Home / Insight / Court of Appeal dismisses teacher assault case

Court of Appeal dismisses teacher assault case

14/12/2021

On 19 November 2021, the Court of Appeal handed down judgment in Cunningham v Rochdale Metropolitan Borough Council [2021] EWCA Civ 1719. This claim concerned an incident at a Pupil Referral Unit “PRU” run by Rochdale MBC, educating pupils with emotional and behavioural difficulties. On 3 November 2015, the claimant, a teacher at the school, sustained serious injuries after being punched in the face by a pupil there.

Background

The pupil’s behaviour had declined and he had been involved in other incidents at the school earlier on during 2015, which included an earlier assault on the claimant on 22 September 2015 and one involving another teacher in October 2015.

The claimant contended that the school should have removed the pupil and placed him in a more therapeutic setting following the first incident. He also alleged that they had failed to produce risk assessments relating to the pupil or to arrange a return to school interview or a restorative justice meeting between the pupil and him after the previous assault on 22 September 2015, in accordance with school policies. It was also alleged that, had it been done, the assault on 3 November 2015 would probably not have occurred.
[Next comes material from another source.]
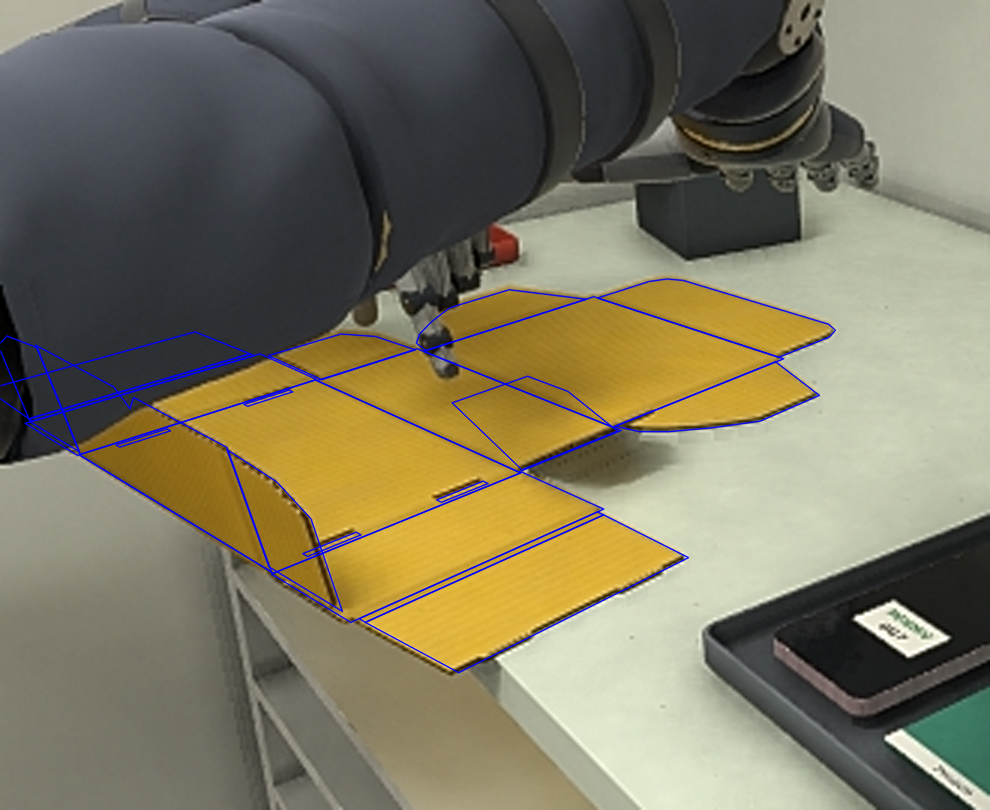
First instance High Court decision

HHJ Platts was critical of the lack of relevant documentation completed by the school. The deterioration in the pupil’s condition was undisputed. There was a failure to carry out or record any formal risk assessment on the pupil and there was no documentation in place to show that a properly updated behavioural support plan was in place either. However, evidence was given that the senior staff at the school were aware of the pupil’s deterioration generally and the type of events that manifested it. The court accepted that the staff carried out “dynamic risk assessments” and that informal communications within the school had been sufficient to bring issues concerning any individual pupil to the attention of relevant staff.
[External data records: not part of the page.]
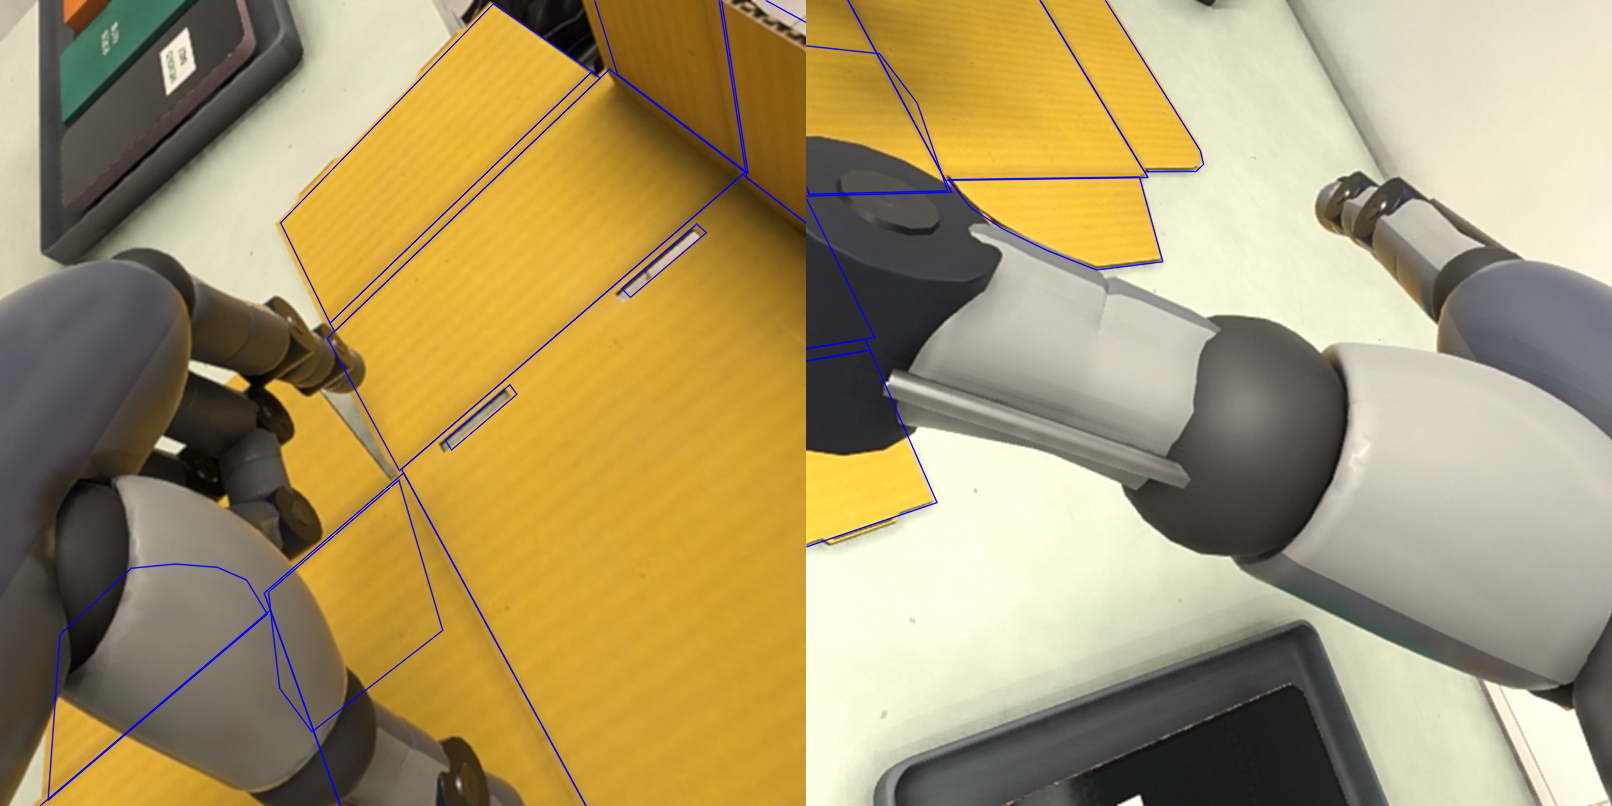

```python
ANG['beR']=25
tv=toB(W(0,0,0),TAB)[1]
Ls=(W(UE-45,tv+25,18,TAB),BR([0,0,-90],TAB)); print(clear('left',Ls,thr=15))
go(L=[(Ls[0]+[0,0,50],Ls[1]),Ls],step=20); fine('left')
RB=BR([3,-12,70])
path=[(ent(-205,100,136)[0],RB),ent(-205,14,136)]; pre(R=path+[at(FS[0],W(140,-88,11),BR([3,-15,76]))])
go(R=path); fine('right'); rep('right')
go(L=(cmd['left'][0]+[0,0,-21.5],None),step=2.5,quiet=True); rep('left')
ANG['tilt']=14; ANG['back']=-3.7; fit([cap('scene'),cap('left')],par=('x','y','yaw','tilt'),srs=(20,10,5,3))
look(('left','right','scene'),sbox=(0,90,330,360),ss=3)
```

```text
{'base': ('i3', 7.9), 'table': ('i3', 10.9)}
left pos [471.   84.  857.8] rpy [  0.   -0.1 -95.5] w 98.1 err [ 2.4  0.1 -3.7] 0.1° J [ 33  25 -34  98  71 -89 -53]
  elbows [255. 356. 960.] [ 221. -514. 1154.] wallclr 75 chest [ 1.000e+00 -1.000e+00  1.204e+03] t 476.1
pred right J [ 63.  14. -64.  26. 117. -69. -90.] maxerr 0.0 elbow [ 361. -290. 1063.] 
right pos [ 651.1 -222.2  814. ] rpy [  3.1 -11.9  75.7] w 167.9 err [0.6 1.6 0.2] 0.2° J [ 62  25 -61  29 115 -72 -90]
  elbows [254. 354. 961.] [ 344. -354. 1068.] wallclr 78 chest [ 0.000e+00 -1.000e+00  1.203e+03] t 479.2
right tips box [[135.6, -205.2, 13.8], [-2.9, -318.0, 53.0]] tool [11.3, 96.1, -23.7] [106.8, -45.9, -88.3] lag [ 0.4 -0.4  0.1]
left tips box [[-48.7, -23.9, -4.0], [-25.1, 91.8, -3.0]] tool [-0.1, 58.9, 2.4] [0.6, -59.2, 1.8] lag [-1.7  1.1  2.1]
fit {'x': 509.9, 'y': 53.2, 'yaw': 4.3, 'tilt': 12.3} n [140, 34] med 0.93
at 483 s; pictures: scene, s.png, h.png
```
The court found there was no established pattern of violence against teachers although it was arguable that it was beginning to develop. The pupil had been at the school since he was aged 12 and to remove or move him would have been disruptive to him. There was still hope of the pupil returning to mainstream education, so exclusion from a PRU setting would, bluntly, have been the end of the line for his ability to access mainstream education. In his Judgment HHJ Platts stated it was clear that the school was still trying to work with the pupil and there was no evidence of any threats of violence to staff. Given that, the school was not in breach of its duty of care by failing to remove the pupil.
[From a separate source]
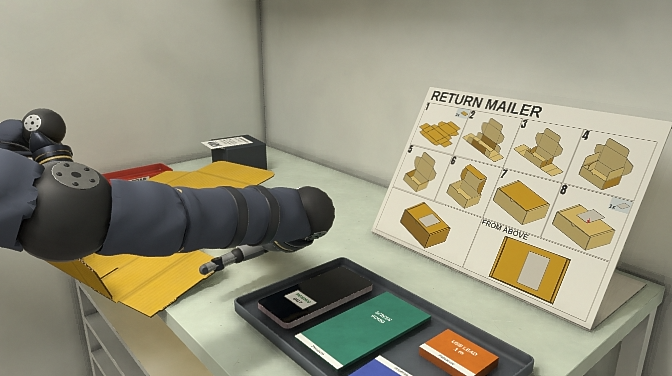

The court was not persuaded that, if there had been any formal written risk assessment or proper written behavioural support plan in place, it would have altered the school’s approach to the pupil and his difficulties. It was a small community and it was not established that this incident arose because of a lack of awareness by any individual of the deterioration in behaviour or of any risk posed. It was not suggested or established that the claimant would have acted any differently had he been aware of a properly completed risk assessment or behavioural support plan. Although the school was criticised for failing to have and retain documents, it had no practical effect in the particular circumstances of the relevant assault.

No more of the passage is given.